Seit seiner ersten Reise nach Mexiko und in die Dominikanische Republik im Jänner 1979 hat sich nicht nur das krisengeschüttelte Mittelamerika gewandelt. Auch die Welt insgesamt ist in der Zeit seines Pontifikats eine ganz andere geworden.

Mit dem Zerfall des Kommunismus war das Ende der großen ideologischen Konflikte zwischen extremem Kapitalismus und radikalem Marxismus in Mittelamerika gekommen, dem „Schießplatz der Supermächte", wie der Papst anmerkte.
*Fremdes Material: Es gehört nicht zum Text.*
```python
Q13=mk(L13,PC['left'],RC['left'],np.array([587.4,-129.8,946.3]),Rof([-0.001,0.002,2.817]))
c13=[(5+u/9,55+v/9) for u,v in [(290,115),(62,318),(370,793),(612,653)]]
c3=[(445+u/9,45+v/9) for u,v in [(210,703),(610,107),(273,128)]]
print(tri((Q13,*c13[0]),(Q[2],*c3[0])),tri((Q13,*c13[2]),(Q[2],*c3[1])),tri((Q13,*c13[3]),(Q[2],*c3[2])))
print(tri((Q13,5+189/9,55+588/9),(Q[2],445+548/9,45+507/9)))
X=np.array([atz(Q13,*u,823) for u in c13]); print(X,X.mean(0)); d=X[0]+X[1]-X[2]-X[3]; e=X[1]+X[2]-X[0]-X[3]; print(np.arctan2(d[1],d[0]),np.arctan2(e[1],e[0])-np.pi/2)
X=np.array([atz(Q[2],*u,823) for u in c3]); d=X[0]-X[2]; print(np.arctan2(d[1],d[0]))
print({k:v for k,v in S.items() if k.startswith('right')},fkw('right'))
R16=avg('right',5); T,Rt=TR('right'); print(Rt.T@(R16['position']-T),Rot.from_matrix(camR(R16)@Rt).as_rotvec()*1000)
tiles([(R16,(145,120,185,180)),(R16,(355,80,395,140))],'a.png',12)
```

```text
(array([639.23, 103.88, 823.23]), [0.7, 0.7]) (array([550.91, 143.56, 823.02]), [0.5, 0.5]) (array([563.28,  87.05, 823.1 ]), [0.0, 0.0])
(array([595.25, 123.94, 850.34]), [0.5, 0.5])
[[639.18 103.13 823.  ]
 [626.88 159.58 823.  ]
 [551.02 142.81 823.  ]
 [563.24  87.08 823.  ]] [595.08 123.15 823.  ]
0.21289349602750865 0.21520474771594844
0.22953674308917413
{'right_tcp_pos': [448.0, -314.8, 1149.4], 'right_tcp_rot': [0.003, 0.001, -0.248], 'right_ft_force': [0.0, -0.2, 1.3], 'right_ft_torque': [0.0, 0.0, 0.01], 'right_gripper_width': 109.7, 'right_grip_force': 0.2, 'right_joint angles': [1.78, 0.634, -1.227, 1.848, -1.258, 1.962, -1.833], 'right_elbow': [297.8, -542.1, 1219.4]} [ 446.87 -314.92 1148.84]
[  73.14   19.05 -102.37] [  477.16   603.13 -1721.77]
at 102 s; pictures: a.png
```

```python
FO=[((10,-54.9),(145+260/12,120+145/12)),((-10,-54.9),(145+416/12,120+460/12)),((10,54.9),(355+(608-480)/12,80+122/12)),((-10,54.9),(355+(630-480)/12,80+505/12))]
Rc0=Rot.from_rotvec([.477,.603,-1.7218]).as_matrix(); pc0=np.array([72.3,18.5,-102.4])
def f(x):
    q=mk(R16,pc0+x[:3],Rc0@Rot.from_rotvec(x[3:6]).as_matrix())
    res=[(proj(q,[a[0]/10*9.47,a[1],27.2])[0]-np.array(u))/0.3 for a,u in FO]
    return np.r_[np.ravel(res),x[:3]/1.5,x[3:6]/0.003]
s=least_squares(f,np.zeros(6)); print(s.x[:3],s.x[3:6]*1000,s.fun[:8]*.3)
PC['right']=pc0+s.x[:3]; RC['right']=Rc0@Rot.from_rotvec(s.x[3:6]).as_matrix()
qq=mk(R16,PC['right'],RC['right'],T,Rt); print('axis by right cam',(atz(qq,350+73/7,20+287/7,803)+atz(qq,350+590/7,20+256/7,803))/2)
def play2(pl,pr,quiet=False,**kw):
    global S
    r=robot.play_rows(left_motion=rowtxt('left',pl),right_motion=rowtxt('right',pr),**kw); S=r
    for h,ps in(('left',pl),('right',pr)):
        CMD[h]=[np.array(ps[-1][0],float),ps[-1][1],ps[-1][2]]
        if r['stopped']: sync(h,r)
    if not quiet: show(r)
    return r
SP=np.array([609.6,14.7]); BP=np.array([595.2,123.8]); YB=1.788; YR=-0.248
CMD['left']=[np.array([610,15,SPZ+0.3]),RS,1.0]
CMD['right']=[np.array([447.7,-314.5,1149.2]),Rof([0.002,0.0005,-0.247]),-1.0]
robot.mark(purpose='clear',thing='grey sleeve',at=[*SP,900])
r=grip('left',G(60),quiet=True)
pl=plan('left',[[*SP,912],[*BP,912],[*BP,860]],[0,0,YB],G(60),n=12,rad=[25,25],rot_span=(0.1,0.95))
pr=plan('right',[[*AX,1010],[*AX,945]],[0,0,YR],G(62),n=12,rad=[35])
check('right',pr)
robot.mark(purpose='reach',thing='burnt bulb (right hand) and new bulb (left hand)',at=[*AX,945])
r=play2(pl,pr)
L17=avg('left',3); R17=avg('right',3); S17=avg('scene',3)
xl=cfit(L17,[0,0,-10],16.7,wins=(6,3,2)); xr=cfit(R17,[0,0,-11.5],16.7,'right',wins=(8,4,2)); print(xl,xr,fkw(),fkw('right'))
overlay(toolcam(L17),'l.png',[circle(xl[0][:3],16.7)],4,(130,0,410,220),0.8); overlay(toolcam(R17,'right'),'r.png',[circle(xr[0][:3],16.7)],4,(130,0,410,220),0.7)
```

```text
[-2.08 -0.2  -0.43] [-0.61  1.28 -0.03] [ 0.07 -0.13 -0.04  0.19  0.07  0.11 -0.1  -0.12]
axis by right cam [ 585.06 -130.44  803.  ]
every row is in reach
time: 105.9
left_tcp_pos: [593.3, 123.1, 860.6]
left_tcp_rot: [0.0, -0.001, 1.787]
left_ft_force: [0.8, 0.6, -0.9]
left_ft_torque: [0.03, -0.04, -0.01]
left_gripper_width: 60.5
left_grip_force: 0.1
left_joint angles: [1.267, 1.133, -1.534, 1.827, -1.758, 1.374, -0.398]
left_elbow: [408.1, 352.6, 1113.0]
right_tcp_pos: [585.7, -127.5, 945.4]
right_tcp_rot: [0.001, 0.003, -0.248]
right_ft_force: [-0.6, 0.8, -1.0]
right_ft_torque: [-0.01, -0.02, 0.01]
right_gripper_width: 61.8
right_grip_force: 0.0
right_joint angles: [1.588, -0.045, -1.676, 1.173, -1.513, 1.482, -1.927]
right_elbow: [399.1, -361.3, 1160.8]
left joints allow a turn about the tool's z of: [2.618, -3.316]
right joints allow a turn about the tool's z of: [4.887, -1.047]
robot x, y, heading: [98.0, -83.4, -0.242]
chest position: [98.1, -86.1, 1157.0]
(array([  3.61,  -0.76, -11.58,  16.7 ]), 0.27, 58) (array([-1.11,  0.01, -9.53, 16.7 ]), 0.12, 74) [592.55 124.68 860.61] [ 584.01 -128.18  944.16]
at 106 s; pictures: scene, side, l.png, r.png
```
Nikaragua, vor wenigen Jahren neben Kuba noch das „gelobte Land" aller linken Polit-Touristen aus dem fernen Europa, muß heute in der neugewonnenen Freiheit groß teils allein gegen Armut und gesellschaftliche Verelendung zurechtkommen; kein freiwilliger Ernteeinsatz mehr wie in Zeiten der sandinistischen Mangelwirtschaft.

Aber auch der Papst ist nicht mehr derselbe. Aus dem „eiligen Vater" ist längst ein von Schwächeanfällen und körperlichen Gebrechlichkeiten gezeichneter Oberhirte geworden, den so mancher kritische Katholik hierzulande lieber früher als später in Pension schicken möchte. Für die Länder der Dritten Welt hingegen bleibt Johannes Paul II. aber ein Befreiungspapst, ein Hoffnungszeichen auf bessere Zeiten.